Time scale performance of rapid antigen testing for SARS-COV-2: evaluation of ten rapid antigen assays (preprint)

ABSTRACT

Background: There is a great demand for more rapid tests for SARS-COV-2 detection to reduce waiting time, boost public health strategies for combating disease, decrease costs, and prevent overwhelming laboratory capacities. This study was conducted to assess the performance of 10 antigen-based rapid assays for the detection of SARS-CoV-2 in nasopharyngeal swab specimens. Methods: We analyzed 231 nasopharyngeal samples collected from October 2020-December 2020, from suspected COVID-19 cases and contacts of positive cases at Biotechnology Research Center laboratories, Tripoli, Libya.
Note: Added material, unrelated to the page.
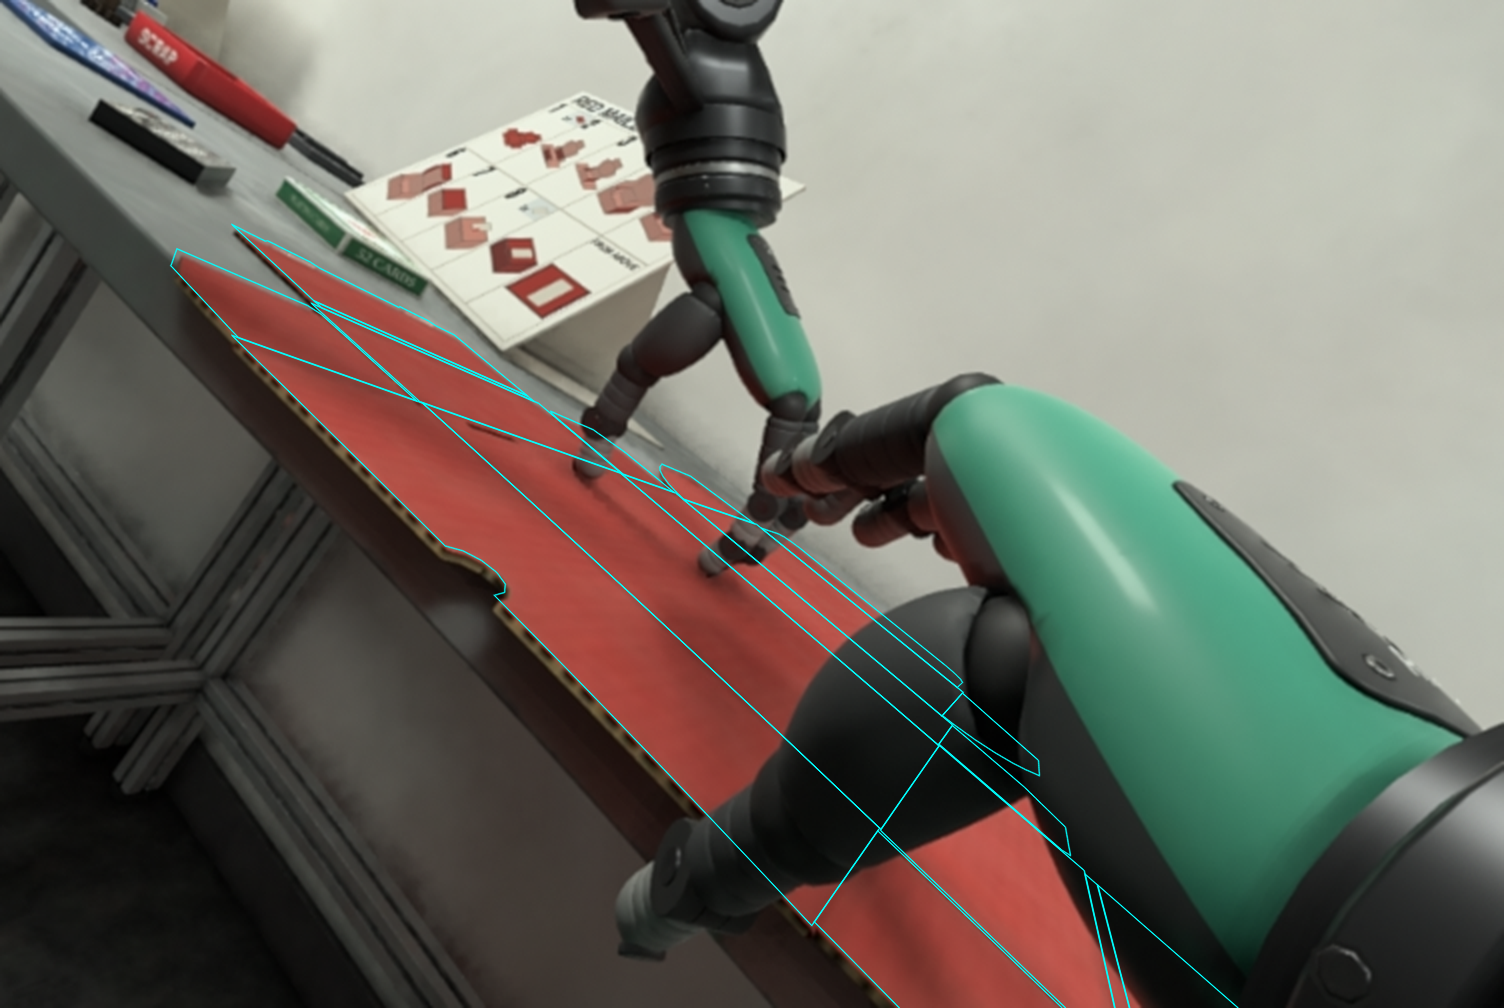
The performance of 10 COVID-19 Ag rapid test devices (Fluorecare, ESPLINE, RapiGen, Abbott Panbio, Flowflex, Acon, Assut Europe, Orient Gene, CerTest, Bioperfectus, AMP) for the detection of SARS-CoV-2 antigen was compared to RT-qPCR. Results: Among the 108 positive samples detected by RT-qPCR, the COVID-19 antigen (Ag) tests detected 83, giving a sensitivity of 76.85% (95% CI, 67.75- 84.43). 161 patients were symptomatic. The median cycle threshold was 25. The mean duration from symptom onset was 6.6 plus/minus 4.3 days. Sensitivity and specificity during the first 6 days of symptoms and in samples with high viral loads ct<25, was 96.4%. No false positives were detected by any of the Ag tests utilized in this study. False negative samples had a median Ct of 34 and average duration of onset of symptoms of 11.3 days (range=5-20). Conclusions: Rapid antigen test diagnosis has high sensitivity and specificity in early disease when patients present less than 7 days of symptom onset. Patients are encouraged to test as soon as they get COVID-19 related symptoms within 1 week and to seek medical advice within 24 hrs. if they develop disturbed smell/taste. The use of rapid antigen tests is important for controlling COVID-19 pandemic and reducing burden on molecular diagnostic laboratories.